Inflation pressures are showing more signs of easing, but consumers still look reluctant to spend to any extent.
A slew of Stats NZ data showed food prices rose 0.2 percent in August on July, but the annual rate eased to 0.4 percent.
Higher prices for eating out, takeaways, and groceries were the main drivers behind the annual gain of 3.6 percent, while fruit and vegetable prices fell 12.2 percent .
Among groceries olive oil, butter and chocolate were notable price rises.
“The average price of a 250g block of chocolate has increased 20 percent since this time last year,” consumer prices manager James Mitchell said.
World olive oil supplies and prices have been affected by bad weather in Europe, while chocolate prices have surged on the back of disease, drought, and reduced supplies.
However, transport costs fell in August with petrol pump prices falling further and airfares also cheaper, while rents continued to edge higher.
The items cover just under half of the consumer price index and suggest inflation is slowing further.
ASB senior economist Mark Smith said the partial numbers pointed to inflation of 0.3 percent for the month.
“The moderating annual inflation impulse increases our confidence that annual CPI inflation will fall below 2.5 percent in the third quarter.”
He expected the Reserve Bank to continue cutting the official cash rate, by 25 basis points in its next two meetings, to 4.75 percent.

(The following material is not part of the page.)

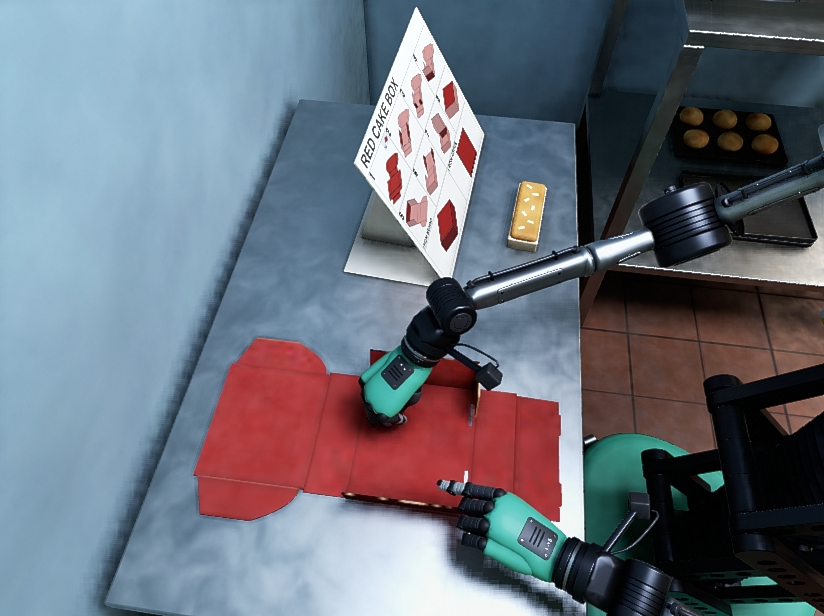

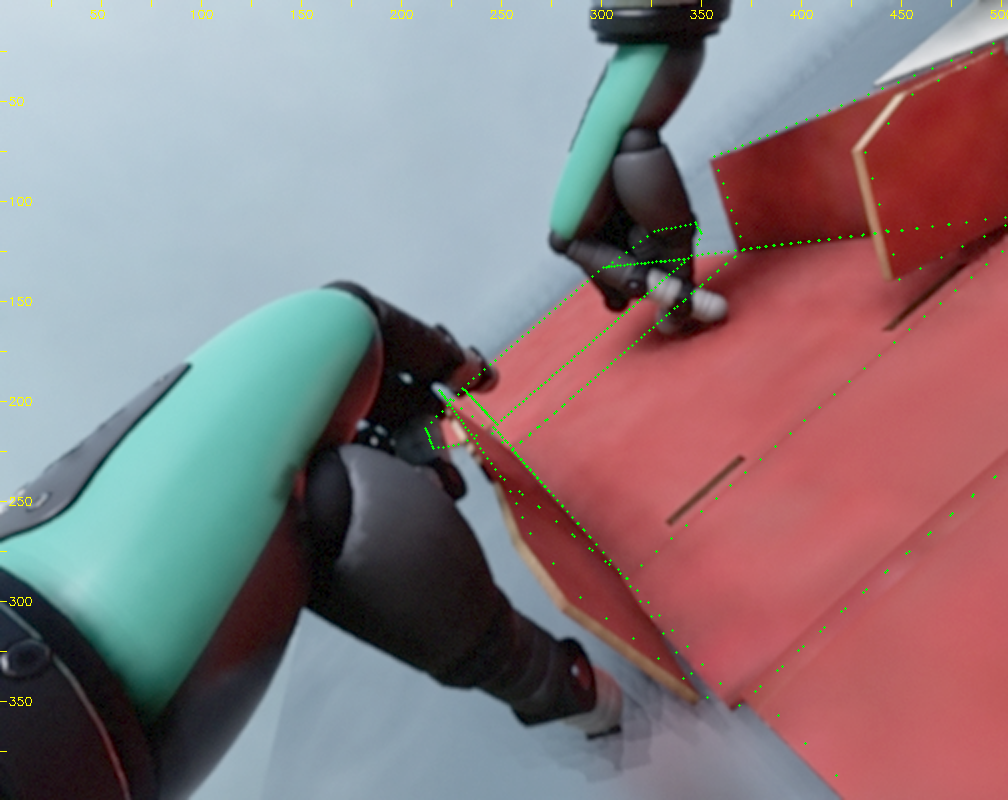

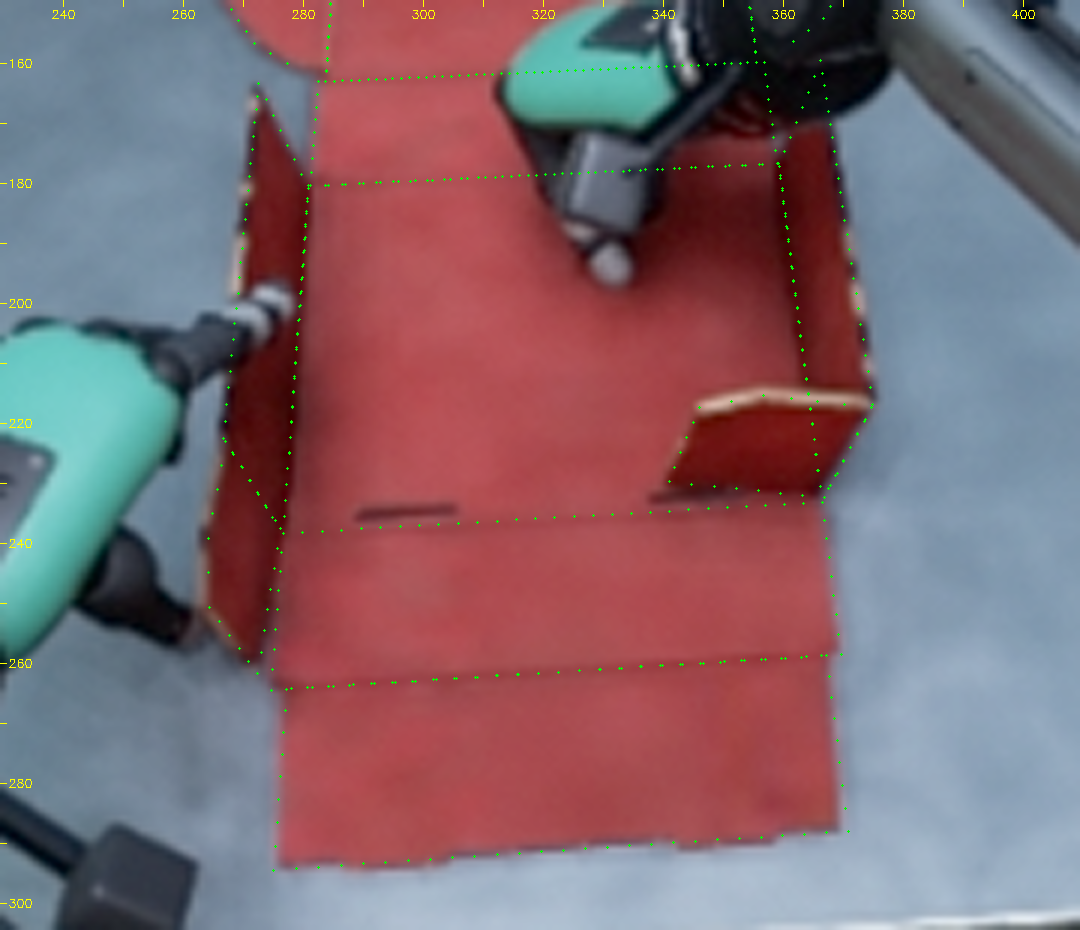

“Actual OCR moves will be heavily conditional on the inflation, labour market and wider economic outlook,” Smith said.
Cautious consumers
But other Stats NZ data showed tepid consumer activity, despite the first rise in retail sales using electronic cards in seven months.
Sales rose 0.2 percent for the month, but were still 2.9 percent lower than a year ago.
Spending on durable goods, such as furniture and electronics, fuel, and clothing increased, but hospitality and vehicle related sales were lower.
Westpac senior economist Satish Ranchhod said the rise was modest given tax cuts had come into effect.
“We expected that tax cuts would support a larger rise in spending. However, New Zealand households are yet to throw their wallets open.”
He said high living costs and interest rates continued to be headwinds and it would take some time before recent falls in interest rates filtered through to households.
“At the same time, the softening labour market means many households are still cautious about their spending.”